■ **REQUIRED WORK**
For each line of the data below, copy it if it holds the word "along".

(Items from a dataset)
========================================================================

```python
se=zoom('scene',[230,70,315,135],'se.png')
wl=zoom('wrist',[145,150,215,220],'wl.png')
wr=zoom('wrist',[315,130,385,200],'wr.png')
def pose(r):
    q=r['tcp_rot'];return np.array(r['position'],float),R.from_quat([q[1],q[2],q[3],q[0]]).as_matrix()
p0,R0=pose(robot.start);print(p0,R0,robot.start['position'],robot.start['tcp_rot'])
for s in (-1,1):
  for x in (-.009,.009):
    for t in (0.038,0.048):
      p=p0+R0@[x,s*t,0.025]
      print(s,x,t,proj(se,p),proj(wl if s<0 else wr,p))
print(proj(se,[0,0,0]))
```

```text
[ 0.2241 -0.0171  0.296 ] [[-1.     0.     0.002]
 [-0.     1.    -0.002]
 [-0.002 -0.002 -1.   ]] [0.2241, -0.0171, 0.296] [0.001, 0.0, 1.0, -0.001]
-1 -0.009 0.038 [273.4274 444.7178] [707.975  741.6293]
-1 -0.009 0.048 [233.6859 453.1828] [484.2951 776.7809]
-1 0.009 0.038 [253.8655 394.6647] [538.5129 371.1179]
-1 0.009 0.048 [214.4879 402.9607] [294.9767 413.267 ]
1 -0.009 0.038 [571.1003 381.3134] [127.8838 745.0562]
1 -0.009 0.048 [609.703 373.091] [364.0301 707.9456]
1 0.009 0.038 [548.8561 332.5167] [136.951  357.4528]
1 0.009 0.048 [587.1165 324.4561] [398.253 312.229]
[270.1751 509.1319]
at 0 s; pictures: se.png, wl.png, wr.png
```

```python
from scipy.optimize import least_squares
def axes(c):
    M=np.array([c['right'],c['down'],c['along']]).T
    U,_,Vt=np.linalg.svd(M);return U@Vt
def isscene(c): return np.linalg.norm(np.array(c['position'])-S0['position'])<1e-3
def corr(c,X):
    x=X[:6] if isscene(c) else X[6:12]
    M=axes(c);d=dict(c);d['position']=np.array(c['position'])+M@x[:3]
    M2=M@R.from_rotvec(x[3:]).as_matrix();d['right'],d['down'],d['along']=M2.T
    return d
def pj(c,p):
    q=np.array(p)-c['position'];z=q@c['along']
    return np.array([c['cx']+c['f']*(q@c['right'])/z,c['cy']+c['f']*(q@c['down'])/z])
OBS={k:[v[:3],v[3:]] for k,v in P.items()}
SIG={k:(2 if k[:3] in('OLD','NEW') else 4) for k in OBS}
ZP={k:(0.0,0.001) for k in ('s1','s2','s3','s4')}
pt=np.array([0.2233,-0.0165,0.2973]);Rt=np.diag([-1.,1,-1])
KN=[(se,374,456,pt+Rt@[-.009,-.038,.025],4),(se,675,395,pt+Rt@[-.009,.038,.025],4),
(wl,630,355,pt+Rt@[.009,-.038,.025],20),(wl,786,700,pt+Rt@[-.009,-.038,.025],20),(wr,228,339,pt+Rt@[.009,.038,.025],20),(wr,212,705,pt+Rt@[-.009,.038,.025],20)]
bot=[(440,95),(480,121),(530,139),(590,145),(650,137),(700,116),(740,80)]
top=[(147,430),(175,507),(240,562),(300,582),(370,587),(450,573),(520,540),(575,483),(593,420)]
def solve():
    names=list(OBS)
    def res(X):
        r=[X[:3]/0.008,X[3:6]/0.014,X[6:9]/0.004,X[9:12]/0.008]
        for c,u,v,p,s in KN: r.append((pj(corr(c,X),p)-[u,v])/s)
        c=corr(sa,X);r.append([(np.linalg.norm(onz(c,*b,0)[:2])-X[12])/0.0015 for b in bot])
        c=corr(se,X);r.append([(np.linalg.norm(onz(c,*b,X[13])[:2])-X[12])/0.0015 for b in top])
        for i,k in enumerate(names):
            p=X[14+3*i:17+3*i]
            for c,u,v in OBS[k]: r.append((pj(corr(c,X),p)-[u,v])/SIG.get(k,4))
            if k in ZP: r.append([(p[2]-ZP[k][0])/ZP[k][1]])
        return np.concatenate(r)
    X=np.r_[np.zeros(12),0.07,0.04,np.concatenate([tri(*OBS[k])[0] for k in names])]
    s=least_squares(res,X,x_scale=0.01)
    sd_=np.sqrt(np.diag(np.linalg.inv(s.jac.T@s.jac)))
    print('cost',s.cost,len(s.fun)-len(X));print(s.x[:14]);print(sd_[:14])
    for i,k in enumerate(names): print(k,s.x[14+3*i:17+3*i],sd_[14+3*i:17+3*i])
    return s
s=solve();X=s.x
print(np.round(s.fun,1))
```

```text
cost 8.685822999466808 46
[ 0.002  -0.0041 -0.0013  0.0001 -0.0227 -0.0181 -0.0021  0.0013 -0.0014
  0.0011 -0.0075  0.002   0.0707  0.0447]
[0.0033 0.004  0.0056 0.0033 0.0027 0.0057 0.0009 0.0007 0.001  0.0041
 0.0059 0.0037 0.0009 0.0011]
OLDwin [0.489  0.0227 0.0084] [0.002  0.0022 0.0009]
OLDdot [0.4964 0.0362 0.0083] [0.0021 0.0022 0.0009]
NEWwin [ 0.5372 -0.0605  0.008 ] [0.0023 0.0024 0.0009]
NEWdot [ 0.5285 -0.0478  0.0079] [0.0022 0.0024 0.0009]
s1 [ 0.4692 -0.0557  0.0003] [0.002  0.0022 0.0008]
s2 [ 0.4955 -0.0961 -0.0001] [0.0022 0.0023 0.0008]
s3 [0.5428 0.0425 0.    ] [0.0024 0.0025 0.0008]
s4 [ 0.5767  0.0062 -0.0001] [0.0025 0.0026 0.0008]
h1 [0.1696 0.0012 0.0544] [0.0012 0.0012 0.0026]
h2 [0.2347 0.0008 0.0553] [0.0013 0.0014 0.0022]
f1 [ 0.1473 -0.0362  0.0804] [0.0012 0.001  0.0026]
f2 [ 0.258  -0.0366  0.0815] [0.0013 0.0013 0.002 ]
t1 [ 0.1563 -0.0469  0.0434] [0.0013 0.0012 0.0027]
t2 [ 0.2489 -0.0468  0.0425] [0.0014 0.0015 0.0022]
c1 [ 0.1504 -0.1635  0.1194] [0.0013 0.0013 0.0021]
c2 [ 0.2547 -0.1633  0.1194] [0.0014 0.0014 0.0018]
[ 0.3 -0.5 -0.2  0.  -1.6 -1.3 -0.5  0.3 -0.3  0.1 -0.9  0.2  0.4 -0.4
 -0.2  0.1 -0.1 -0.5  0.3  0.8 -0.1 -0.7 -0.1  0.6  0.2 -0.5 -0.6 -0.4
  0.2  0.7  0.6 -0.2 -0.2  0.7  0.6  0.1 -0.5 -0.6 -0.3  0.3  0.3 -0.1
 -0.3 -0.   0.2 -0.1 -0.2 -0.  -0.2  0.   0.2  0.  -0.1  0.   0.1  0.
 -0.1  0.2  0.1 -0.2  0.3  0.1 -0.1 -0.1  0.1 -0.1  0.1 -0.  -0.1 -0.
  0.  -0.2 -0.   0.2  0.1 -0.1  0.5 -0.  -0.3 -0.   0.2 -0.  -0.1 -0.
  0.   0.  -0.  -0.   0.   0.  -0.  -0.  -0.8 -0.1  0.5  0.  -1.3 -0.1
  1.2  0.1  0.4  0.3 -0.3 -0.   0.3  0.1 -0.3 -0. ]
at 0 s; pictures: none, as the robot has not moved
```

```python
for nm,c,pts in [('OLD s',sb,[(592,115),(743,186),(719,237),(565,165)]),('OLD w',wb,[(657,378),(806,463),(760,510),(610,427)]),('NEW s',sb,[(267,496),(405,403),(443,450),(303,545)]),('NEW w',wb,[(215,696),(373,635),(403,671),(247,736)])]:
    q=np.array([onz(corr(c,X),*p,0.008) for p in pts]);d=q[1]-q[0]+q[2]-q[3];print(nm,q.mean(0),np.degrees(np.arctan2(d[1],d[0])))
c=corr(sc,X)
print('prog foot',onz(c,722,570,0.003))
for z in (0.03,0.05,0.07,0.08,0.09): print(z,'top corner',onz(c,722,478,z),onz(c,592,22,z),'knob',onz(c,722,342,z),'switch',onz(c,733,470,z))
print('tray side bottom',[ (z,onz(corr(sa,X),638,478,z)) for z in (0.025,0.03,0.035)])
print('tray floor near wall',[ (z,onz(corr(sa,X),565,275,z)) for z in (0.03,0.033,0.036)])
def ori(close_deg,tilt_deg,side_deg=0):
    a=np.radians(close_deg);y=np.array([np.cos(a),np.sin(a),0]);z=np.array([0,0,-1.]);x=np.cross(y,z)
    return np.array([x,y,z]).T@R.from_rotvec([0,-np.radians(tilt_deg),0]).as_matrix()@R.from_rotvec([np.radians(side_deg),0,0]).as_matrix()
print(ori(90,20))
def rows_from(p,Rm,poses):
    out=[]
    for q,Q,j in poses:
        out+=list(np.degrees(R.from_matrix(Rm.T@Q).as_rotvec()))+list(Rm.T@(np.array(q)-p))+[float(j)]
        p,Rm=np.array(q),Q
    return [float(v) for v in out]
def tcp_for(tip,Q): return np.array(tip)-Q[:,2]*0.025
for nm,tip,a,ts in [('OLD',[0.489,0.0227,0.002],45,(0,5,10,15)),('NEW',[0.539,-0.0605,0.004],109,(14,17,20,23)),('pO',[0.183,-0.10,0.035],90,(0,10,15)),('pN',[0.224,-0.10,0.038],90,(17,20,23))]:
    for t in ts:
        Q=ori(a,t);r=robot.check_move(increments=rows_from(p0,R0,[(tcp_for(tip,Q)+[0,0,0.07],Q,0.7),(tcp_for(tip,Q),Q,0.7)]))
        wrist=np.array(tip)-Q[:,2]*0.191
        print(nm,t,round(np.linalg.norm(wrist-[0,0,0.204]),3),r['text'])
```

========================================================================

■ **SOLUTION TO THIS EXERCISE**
    M=np.array([c['right'],c['down'],c['along']]).T
    M2=M@R.from_rotvec(x[3:]).as_matrix();d['right'],d['down'],d['along']=M2.T
    q=np.array(p)-c['position'];z=q@c['along']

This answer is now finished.